Friday 14 August 2009

Auto Supplier Consolidation

From the steamy heat of mid-August Osaka, o-hisashiburi (it's been a while).

Continuing on the consolidation theme, it's interesting that there don't appear to be any large Japanese funds buying up companies to drive consolidation. This is happening in the USA and Europe either driven by companies pursuing consolidation as a strategy or by funds assembled for the purpose.

Is this because Japanese management shrewdly recognise the extreme difficulty in achieving real value from M&A activity, because they are simply too risk averse or because they recognise that they lack the breadth of management talent to make cross-border, post-merger integration work?

Probably all of the above.

In the past, this was not a problem. Hanging on to the coat tails of Toyota, Nissan, Honda et al was as good a strategy as any. These days, the rallying cry across Japanese industry is "Globalise or Die". Easier said than done (the former, that is).

Some deals have taken place (Takata - Petri, NSG - Pilkington), but many more have failed (purchase of FAG, purchase of Karmann, purchase of SKF....) and many have not even got as far as identification of a potential partner/target.

M&A managers in the big Japanese financial institutions complain constantly of the difficulty of getting even as far as due diligence.

Interest remains high despite the problems, but is mainly focused on individual deals.

So should Japan Inc focus on getting more two party deals successfully through to closure or start thinking big and looking at industry consolidation on a global scale?

Let me know what you think.

Sunday 17 May 2009

Reactions to reactions to reactions to the flu

The sequence of events has been interesting.

First, people fall ill and die in Mexico. The government closes down significant parts of Mexico City.

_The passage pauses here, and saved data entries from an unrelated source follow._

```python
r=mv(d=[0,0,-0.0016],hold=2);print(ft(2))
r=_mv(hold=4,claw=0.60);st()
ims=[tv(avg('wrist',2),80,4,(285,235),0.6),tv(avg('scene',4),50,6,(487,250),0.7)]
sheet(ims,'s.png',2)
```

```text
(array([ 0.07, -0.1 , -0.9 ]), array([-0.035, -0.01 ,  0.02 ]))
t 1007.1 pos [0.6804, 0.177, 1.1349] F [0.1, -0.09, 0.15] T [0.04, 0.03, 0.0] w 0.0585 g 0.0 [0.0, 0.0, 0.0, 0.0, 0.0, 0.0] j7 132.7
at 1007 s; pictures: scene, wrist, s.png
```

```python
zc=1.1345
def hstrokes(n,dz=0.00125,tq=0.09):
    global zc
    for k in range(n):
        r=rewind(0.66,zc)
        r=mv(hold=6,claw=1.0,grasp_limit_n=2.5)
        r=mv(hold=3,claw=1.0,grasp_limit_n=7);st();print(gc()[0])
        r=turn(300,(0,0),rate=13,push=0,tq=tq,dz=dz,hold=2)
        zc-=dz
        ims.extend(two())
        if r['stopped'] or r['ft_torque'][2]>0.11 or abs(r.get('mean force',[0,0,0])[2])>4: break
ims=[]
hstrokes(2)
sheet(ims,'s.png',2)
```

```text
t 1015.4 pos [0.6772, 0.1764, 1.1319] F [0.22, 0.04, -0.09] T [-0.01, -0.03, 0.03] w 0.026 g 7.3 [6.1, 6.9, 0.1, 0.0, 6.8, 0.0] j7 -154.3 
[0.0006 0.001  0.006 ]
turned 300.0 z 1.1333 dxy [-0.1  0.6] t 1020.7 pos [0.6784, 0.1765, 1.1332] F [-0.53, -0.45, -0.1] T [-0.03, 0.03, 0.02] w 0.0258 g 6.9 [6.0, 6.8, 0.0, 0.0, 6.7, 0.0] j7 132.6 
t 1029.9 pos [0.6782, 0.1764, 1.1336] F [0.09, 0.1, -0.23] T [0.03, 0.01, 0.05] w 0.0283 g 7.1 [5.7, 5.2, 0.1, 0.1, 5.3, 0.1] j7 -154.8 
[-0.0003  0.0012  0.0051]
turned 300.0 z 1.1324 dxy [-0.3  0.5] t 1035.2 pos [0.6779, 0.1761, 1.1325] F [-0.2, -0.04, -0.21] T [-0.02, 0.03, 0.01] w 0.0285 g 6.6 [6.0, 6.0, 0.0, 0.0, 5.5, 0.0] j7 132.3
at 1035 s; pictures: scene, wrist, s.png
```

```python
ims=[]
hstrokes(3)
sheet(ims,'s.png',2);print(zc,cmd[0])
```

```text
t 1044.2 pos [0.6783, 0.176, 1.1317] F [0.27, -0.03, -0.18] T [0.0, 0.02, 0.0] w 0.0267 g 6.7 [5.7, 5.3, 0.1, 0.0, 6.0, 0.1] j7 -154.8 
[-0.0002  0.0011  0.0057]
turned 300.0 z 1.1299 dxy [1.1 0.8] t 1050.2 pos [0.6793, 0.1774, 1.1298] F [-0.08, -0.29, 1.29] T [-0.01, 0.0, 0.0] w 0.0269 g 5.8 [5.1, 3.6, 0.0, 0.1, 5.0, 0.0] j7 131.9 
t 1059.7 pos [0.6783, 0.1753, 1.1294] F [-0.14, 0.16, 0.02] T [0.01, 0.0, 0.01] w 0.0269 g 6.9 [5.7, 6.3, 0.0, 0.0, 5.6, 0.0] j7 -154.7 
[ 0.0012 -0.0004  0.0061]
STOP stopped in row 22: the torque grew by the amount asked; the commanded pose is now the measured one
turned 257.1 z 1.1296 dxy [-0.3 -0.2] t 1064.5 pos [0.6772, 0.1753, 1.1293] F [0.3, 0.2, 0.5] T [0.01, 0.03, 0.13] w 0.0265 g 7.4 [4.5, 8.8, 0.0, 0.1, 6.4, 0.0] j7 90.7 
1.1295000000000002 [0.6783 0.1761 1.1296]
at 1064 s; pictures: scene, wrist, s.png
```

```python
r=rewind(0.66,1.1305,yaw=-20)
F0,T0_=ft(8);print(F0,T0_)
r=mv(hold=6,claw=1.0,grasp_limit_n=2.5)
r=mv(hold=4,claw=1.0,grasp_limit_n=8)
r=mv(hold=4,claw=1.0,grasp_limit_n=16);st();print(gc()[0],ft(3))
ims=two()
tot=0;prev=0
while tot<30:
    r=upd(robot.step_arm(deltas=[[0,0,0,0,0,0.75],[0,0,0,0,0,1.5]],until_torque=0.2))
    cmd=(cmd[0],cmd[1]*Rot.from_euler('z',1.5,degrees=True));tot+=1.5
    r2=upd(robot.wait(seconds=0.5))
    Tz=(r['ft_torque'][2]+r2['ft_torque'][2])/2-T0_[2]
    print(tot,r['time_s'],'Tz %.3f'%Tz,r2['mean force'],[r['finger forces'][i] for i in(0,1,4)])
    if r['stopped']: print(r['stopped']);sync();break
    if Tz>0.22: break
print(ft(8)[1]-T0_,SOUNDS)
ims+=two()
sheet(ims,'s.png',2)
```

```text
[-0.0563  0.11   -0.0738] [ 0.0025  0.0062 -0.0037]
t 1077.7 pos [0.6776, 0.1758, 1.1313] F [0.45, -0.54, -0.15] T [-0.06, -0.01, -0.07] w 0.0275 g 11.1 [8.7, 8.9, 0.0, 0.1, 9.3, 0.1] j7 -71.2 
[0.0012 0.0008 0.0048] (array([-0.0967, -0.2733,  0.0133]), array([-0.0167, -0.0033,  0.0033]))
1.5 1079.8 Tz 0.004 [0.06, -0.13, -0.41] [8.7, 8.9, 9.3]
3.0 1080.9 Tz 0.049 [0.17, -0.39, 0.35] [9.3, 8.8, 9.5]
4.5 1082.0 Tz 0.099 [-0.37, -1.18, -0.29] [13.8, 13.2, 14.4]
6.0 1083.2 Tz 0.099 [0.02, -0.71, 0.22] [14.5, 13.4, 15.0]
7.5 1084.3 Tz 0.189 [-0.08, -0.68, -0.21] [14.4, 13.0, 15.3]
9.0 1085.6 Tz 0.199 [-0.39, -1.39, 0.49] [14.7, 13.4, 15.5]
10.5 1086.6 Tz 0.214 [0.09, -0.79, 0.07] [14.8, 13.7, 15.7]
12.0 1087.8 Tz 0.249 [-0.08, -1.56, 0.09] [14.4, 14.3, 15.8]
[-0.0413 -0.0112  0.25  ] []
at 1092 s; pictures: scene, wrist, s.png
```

The WHO issues a level 4 pandemic threat alert.

Japanese newspapers report the threat.

The WHO raises the pandemic threat alert to level 5. 

Japanese media report the increased threat alert level and run articles on the reactions to the threat around the world.

Japanese media are vilified by the Japanese government and public for over-reacting and exaggerating the threat level.

Following mass travel to infected areas by the Japanese public during the Golden Week holidays, permitted by the Japanese government, the disease starts to spread in Japan and local governments react by closing schools in Kobe and Osaka.

One wonders how the media is expected to report this...

Thursday 9 April 2009

Automotive Consolidation - Asian Influence

Ashvin Chotai of Intelligence Automotive Asia and I have just given a seminar at Chatham House in London on the outlook for automotive M&A activity in Asia and outbound from Asia.

Although activity has dropped (90 deals in 2007, 30 in 2008), companies are still picking up some of the opportunities thrown up by the global turbulence. In the first quarter we saw purchases by Motherson Sumi - Visiocorp of Europe, Geely -DSI of Australia and BeijingWest - Delphi Brakes and Suspension business. Geely is now rumoured to be looking at SAAB. We expect to see more activity from Chinese and Indian companies although they face serious challenges in managing the assets purchased.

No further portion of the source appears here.